An Arena for Foreign Powers
     The role of the US Government and its position on all that has been taking place is a mystery to most Lebanese. Many of them strongly feel that had it not been for the acquiescence of the American Government Mr. Assad would never have dared to do what he has done in Lebanon. The recent brief visit of the American Secretary of State to Beirut and its public remarks on the rule of law were very encouraging, though its implicit endorsement of the Hariri-led Syrian-controlled regime was disturbing. What is further disturbing is that the actions of American diplomacy portray continued unwarranted tolerance of the Syrian role in Lebanon and an inexplicable support for Syrian cronies such as Mr. Hariri, his cabinet and all what they stand for.
     As a result the Lebanese people have become helpless hostages to a tyranny controlled from outside their borders and dedicated to an endless struggle between three major regional powers, Syria, Iran and Israel. Each of these regional powers is much stronger militarily than Lebanon. Together, they have chosen to settle their scores on Lebanese land. From where I live in Beirut we have a good look of the town of Na'me about ten miles south of the city. In this town the Syrians have unlawfully sanctioned the establishment of a base for a Palestinian armed group, one of a score of such foreign armed groups they similarly sanction. Israeli planes unlawfully violate Lebanese air space on a regular basis to raid Na'me in plain view from our balcony. Both sides, the Israelis and the Syrians seem to be content with this "arrangement" and the political purposes of both governments are equally served. But I assure you the Lebanese residents of Na'me are not, and that the great majority of the Lebanese are not.
     One of the greatest ironies, if not farces, of modern diplomacy is what we have been told by reliable sources for the last few years, that the Israeli Government, before and after the assassination of Mr. Rabin and even under Mr. Netanyahu, repeatedly expressed serious interest in withdrawing from Lebanon. We are also told by the same sources that the Syrian Government has not been agreeable to such withdrawal, however unconditional, for fear of separating the "twin" negotiating tracks with Israel -- the Syrian-Lebanese! Most Lebanese believe the Syrian position to be motivated not only by the wish to maintain Lebanon as a bargaining chip, a hostage, in the endless negotiations-cum-confrontation with Israel, but also by its evident preference for maintaining the status quo. Lebanon is such a valuable prize, and an Israeli withdrawal may ring the bells for a Syrian withdrawal long overdue under the Taif terms. So far the Syrian position on the Taif mandated withdrawal is simple: it is willing to withdraw if and when it is so requested by the Lebanese Government.
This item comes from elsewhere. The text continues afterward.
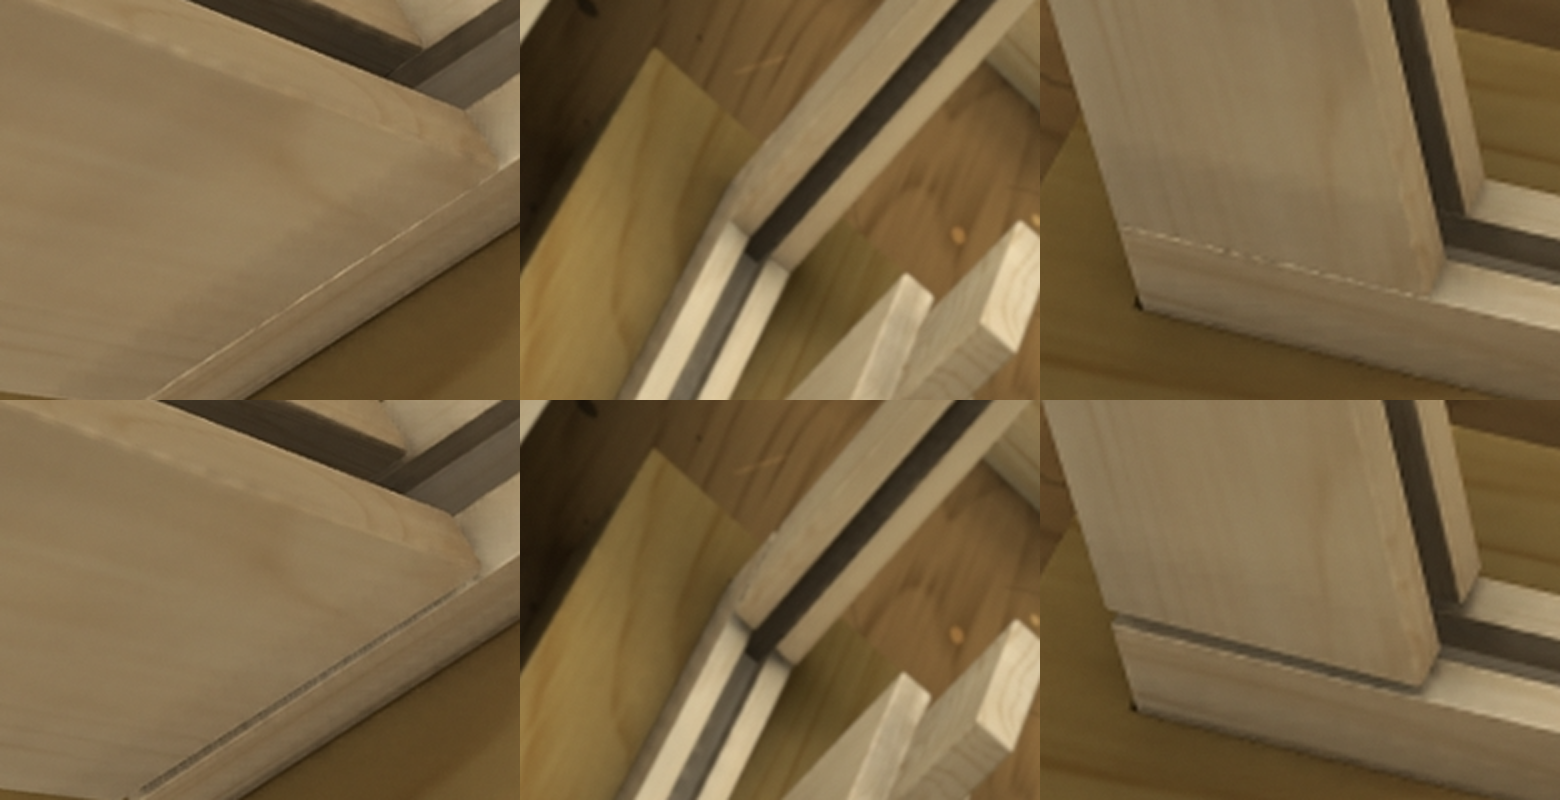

One of the ministers perhaps expressed the views of his loyalist colleagues in the Cabinet by publicly threatening to throw himself before the first Syrian tank that begins such withdrawal!
     This sad state of affairs calls for a stand by the Lebanese people. The Lebanese should demonstrate in every way, and primarily through utilizing what remains of the legal process, their will to resist the tyranny and to defend their human rights against all forms of abuse. But there is also a role to be played by the international community to make sure that the erosion in human rights in Lebanon is halted and ultimately reversed. Unquestionably, the resolve of the international community on this issue is vital to the success of the local defense.